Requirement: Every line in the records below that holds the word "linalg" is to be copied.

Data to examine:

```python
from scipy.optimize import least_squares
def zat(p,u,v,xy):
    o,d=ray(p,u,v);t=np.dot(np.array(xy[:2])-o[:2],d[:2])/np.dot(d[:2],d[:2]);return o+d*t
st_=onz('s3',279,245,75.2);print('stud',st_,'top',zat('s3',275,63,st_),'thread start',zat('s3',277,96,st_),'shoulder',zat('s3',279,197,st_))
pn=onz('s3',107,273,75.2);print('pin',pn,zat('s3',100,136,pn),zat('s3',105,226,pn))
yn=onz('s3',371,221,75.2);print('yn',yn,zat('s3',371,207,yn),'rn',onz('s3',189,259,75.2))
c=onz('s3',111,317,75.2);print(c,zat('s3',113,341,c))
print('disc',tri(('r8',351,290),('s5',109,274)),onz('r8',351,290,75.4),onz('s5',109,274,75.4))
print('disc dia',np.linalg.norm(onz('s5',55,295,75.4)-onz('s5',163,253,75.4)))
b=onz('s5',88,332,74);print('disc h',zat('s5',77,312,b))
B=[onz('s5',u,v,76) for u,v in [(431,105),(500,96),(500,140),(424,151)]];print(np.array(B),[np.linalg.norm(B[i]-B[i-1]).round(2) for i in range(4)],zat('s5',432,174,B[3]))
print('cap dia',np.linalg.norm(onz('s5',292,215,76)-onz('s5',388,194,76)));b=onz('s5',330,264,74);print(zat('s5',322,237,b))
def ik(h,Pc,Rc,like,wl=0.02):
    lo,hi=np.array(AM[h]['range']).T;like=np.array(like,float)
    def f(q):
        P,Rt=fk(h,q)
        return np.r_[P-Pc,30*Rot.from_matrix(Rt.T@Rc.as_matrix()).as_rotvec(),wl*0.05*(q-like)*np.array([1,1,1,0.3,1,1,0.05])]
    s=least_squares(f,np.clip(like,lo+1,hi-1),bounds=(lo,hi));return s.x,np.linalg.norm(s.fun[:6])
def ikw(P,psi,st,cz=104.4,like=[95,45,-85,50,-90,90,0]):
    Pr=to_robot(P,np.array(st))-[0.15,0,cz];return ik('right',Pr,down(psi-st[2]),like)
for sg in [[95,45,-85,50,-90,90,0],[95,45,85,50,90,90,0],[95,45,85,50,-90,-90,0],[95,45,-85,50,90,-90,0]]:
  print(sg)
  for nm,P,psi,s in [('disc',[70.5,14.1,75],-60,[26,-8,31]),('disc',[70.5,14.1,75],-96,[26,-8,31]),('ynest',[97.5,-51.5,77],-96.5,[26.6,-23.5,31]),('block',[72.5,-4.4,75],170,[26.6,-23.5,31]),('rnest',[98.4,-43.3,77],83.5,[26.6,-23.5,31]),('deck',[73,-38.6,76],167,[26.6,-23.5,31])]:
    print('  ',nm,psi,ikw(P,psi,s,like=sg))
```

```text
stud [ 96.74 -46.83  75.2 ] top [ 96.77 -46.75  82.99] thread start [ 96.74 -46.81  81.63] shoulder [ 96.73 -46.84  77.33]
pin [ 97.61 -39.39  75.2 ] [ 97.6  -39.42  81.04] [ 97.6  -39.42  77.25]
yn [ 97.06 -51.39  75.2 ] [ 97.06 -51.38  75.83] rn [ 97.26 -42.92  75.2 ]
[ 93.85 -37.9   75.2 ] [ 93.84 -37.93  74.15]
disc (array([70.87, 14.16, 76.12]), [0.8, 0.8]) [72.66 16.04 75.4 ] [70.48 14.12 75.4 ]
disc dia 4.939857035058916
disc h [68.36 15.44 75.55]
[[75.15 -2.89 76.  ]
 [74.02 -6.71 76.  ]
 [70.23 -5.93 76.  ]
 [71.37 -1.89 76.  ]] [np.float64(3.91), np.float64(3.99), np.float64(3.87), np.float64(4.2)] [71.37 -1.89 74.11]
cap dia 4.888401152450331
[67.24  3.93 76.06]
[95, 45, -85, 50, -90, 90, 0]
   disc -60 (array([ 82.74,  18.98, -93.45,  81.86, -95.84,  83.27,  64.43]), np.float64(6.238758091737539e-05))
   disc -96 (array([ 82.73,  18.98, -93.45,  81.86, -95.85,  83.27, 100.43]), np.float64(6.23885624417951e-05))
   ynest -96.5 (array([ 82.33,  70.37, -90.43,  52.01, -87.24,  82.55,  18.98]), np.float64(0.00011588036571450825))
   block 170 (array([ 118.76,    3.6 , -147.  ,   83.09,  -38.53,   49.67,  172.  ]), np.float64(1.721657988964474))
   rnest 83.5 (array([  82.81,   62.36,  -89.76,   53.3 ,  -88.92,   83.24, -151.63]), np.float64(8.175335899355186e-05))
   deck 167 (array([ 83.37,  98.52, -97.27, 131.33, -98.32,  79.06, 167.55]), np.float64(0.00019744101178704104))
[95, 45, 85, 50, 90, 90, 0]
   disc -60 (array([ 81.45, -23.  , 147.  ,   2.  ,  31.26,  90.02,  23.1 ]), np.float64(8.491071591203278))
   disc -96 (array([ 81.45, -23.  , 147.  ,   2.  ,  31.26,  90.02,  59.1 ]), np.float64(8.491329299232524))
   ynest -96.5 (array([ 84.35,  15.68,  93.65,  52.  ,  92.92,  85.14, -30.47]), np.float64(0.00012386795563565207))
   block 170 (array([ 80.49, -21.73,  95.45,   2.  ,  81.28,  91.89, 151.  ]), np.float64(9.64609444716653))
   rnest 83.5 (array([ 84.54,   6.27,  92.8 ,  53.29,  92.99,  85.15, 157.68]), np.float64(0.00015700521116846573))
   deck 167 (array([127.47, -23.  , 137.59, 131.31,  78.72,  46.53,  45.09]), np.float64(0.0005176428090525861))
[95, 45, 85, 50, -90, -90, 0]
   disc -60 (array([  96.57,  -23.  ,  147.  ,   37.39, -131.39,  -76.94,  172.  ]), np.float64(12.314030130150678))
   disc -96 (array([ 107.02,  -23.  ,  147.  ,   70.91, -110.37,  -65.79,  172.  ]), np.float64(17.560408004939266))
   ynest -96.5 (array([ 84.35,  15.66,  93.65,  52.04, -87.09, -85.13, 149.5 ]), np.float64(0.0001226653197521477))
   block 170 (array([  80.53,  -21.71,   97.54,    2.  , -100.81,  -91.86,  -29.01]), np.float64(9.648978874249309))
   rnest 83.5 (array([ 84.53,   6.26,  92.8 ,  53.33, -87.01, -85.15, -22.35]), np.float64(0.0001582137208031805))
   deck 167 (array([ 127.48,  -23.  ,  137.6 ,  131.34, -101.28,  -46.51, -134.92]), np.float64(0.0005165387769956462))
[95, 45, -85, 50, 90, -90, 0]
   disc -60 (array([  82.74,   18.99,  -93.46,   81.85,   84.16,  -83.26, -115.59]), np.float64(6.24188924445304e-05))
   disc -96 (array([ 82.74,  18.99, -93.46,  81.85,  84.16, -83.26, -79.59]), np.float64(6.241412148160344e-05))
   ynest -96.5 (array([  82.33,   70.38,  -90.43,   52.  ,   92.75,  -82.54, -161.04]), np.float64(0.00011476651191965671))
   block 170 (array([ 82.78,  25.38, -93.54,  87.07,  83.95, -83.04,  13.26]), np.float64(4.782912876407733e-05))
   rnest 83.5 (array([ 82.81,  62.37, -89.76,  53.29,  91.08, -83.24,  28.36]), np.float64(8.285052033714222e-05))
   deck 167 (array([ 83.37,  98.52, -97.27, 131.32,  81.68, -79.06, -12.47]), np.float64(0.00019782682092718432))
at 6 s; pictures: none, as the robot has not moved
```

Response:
print('disc dia',np.linalg.norm(onz('s5',55,295,75.4)-onz('s5',163,253,75.4)))
B=[onz('s5',u,v,76) for u,v in [(431,105),(500,96),(500,140),(424,151)]];print(np.array(B),[np.linalg.norm(B[i]-B[i-1]).round(2) for i in range(4)],zat('s5',432,174,B[3]))
print('cap dia',np.linalg.norm(onz('s5',292,215,76)-onz('s5',388,194,76)));b=onz('s5',330,264,74);print(zat('s5',322,237,b))
    s=least_squares(f,np.clip(like,lo+1,hi-1),bounds=(lo,hi));return s.x,np.linalg.norm(s.fun[:6])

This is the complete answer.